More than 12 months have now passed, and time is doing its thing. The jarring “suddenness of it all” has eased, though the memory for Charlotte Edwards lingers on. “I said at the time it was like a death,” she recalls, of the hours and days after she was wrenched away from her life’s work. “It’s just something I’d done for so long.”

Despite it being a year since her final international match, Edwards has still spent more of her life playing for England than not playing for England. A famed child prodigy, captain of her county boys’ team, she made her Test debut at 16, and a year later hit 12 hundreds in a season. Thereafter, for two full decades (give or take a few months), she gave more to the furtherment of English cricket than any other man or woman. She was captain for the final 10 of those 20 years, and the team’s most important batsman for all of them.

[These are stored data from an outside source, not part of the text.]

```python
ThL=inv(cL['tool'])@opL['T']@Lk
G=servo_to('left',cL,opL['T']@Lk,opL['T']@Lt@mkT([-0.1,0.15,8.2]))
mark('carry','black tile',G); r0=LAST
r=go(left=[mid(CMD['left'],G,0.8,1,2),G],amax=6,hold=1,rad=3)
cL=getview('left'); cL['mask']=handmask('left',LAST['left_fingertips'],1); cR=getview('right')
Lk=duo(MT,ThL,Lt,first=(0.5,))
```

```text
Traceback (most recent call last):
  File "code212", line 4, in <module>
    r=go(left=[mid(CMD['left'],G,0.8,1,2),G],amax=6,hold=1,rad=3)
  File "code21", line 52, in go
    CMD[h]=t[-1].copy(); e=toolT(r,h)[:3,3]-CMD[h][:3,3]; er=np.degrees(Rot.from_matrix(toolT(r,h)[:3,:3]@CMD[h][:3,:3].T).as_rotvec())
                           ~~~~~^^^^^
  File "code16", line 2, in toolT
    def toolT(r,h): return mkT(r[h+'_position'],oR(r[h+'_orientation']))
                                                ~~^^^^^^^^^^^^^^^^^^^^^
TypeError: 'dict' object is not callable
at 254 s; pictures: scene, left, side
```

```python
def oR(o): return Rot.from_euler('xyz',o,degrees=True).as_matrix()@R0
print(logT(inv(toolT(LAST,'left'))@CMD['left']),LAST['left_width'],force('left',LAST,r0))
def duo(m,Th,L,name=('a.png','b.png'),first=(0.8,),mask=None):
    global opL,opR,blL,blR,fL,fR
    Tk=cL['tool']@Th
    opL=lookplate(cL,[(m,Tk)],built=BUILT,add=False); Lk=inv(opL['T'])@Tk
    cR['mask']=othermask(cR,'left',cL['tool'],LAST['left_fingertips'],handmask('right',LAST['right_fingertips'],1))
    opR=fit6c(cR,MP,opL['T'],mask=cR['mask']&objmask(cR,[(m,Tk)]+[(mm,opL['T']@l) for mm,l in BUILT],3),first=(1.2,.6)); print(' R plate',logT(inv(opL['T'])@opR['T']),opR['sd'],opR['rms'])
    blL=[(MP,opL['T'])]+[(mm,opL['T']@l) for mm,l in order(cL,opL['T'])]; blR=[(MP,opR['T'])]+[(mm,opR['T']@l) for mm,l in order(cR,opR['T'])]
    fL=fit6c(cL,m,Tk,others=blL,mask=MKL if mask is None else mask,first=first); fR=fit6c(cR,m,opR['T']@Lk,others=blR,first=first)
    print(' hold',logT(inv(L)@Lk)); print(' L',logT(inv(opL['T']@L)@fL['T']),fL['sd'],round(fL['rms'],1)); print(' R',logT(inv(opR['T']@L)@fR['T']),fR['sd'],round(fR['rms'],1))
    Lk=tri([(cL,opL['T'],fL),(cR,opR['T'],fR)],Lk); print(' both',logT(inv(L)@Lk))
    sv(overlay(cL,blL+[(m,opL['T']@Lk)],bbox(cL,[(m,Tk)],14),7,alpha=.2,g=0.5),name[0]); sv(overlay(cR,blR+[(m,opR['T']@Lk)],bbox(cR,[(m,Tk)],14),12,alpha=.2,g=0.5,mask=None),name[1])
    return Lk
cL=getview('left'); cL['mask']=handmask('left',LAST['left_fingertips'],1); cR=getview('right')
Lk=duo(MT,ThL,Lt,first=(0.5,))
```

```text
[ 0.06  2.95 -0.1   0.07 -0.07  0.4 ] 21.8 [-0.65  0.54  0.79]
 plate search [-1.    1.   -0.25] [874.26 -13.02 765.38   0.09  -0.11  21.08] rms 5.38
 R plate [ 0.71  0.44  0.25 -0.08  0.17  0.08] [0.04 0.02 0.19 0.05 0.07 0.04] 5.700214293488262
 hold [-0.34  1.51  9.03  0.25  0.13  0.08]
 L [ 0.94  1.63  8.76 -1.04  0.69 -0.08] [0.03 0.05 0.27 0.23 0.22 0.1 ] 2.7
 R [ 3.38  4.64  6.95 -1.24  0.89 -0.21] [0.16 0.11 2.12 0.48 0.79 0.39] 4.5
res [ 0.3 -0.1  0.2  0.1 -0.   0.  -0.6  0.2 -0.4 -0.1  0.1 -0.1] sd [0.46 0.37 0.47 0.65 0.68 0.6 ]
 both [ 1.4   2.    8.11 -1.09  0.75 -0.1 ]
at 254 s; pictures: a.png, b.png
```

Ten whole years as captain. It’s a serious stretch for a village threes skipper, let alone a national figurehead in the eye of dizzying change. Few captains in any form of cricket get past a few years. Alastair Cook, pulling up a throne next to Edwards at the top table, managed just over four, and at the end of it he was spent. Captaincy takes its toll. (Some people, incidentally, may be inclined to argue that the women’s captaincy job isn’t as all-consuming as its male equivalent, because they don’t play quite as many games, or in front of as many people, or earn as much money. Ignore them. If you’re not careful, by the end of the night they’ll be telling you how teachers have it easy because of all those long holidays they get.)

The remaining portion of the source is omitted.